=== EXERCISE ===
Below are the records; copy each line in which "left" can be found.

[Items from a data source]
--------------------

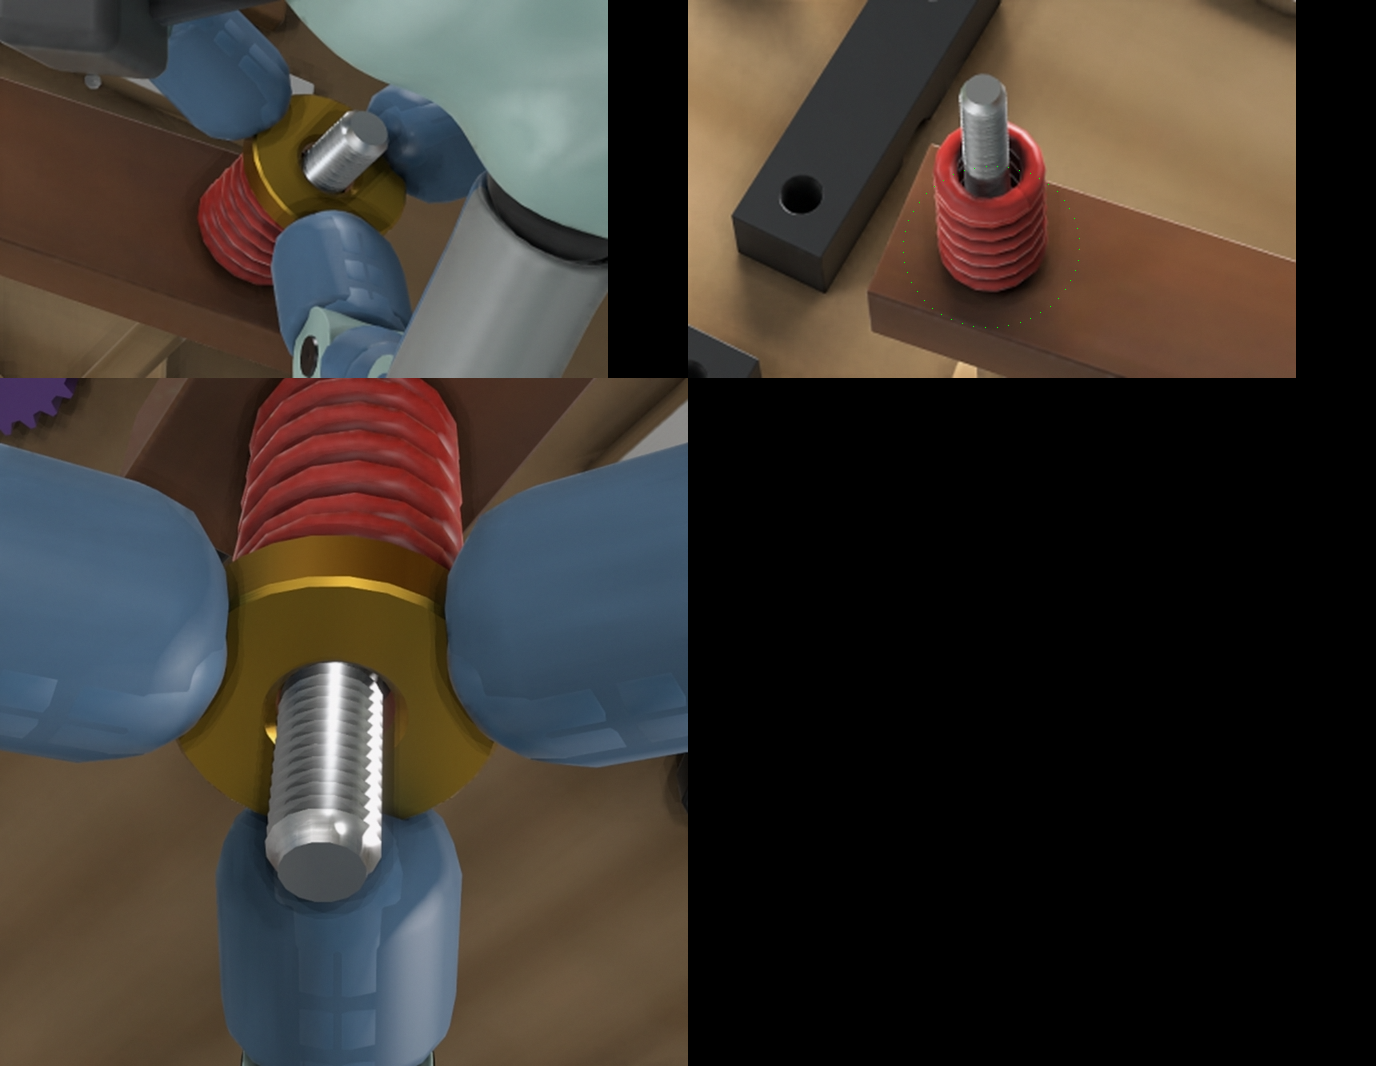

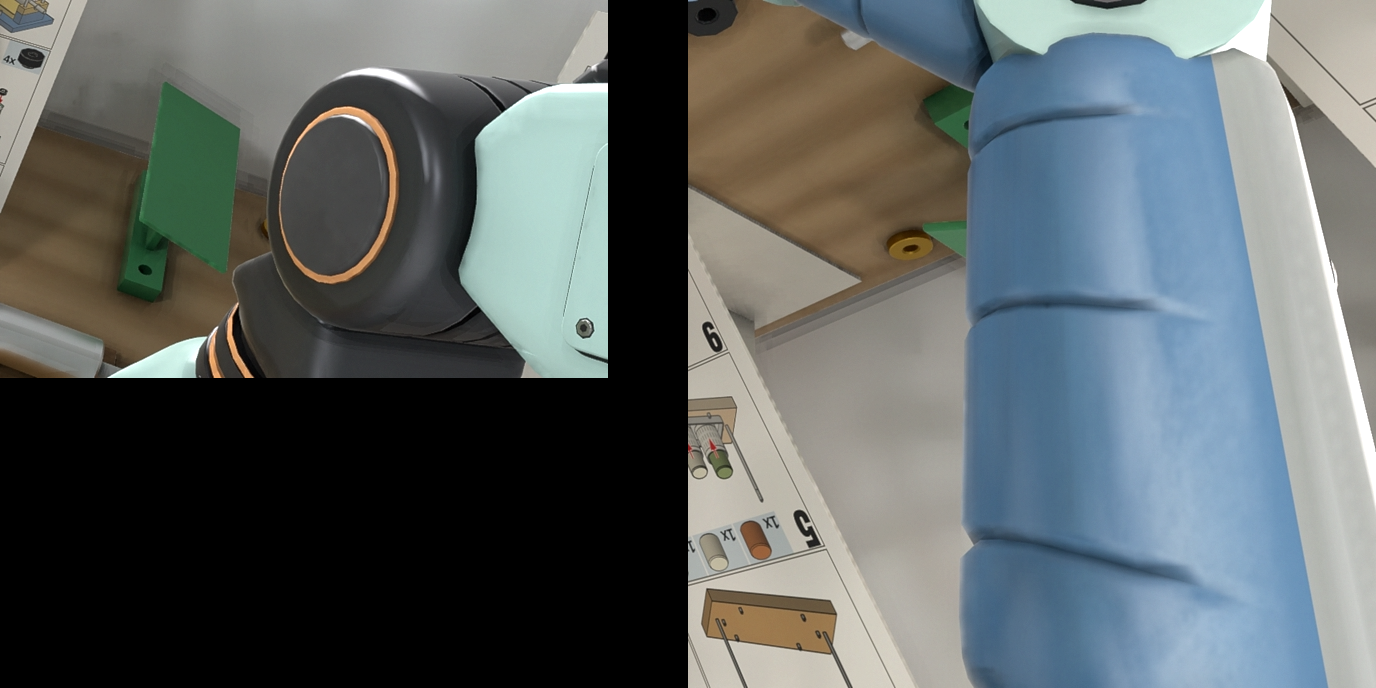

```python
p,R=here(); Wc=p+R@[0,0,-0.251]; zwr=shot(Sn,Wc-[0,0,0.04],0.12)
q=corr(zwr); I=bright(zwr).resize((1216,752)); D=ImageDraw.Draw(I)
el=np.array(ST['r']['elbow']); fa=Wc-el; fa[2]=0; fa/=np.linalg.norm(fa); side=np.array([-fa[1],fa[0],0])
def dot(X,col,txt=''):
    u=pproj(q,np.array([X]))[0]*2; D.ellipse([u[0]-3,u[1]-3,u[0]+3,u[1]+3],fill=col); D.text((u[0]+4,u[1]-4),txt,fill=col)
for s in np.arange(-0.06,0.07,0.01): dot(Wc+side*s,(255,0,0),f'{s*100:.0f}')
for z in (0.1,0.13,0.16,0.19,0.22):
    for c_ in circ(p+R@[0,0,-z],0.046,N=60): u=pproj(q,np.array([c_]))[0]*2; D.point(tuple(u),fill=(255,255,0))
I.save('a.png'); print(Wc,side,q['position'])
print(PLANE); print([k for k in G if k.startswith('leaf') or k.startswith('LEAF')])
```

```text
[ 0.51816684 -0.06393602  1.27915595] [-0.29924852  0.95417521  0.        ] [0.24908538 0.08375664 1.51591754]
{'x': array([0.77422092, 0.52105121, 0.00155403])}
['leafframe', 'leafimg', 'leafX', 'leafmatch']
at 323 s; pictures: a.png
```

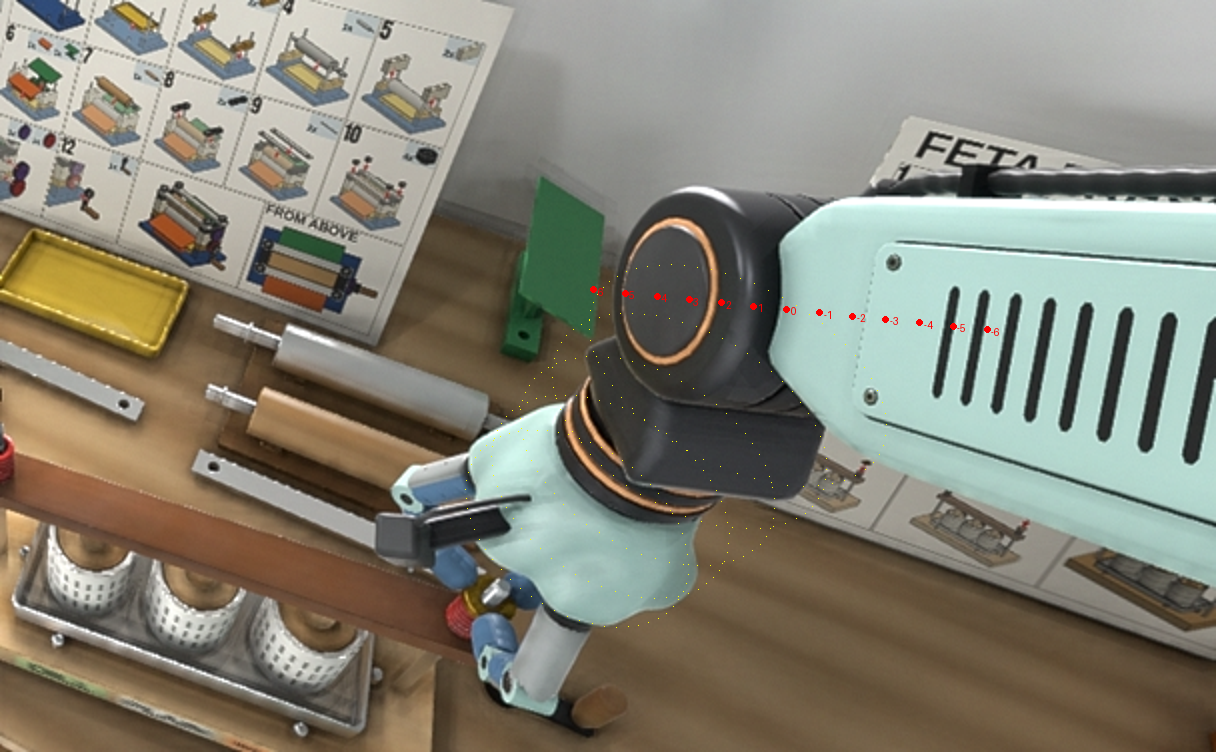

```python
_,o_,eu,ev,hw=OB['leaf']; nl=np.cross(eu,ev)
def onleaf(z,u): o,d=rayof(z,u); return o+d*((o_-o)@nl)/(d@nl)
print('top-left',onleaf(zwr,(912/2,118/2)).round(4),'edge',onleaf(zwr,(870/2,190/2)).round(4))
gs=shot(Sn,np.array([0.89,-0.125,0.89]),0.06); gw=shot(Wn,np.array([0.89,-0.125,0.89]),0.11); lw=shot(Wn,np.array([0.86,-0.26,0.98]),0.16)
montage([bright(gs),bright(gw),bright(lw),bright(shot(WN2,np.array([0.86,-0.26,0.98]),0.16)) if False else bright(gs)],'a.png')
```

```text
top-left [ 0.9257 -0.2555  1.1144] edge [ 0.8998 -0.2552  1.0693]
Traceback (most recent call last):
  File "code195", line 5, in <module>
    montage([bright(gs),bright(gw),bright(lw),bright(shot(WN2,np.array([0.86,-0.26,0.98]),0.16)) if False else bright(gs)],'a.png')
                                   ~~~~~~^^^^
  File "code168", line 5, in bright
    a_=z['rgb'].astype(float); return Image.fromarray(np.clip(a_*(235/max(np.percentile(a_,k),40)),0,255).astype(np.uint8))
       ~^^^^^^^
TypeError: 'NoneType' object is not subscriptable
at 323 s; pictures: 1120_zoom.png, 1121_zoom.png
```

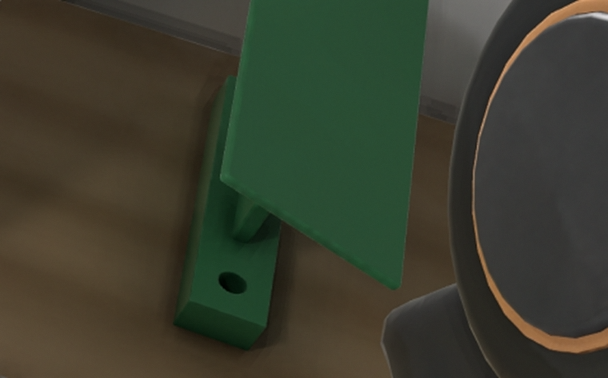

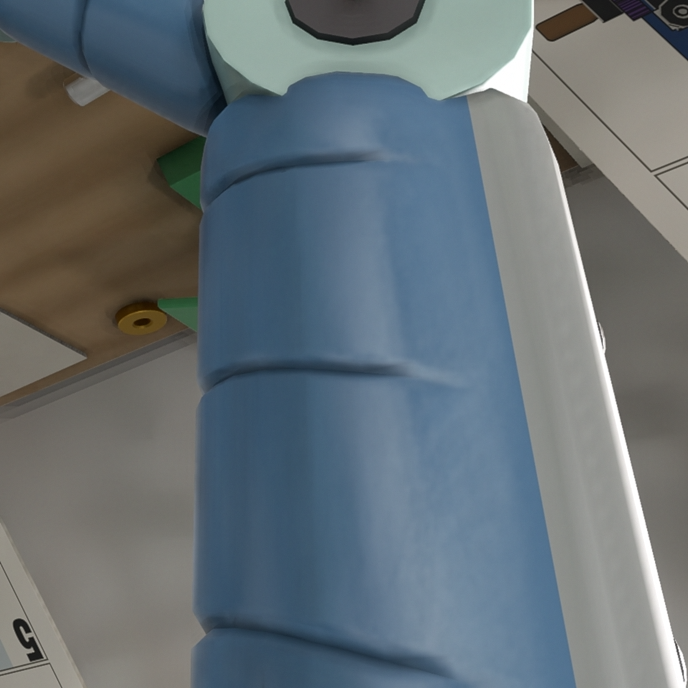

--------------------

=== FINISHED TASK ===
print('top-left',onleaf(zwr,(912/2,118/2)).round(4),'edge',onleaf(zwr,(870/2,190/2)).round(4))
top-left [ 0.9257 -0.2555  1.1144] edge [ 0.8998 -0.2552  1.0693]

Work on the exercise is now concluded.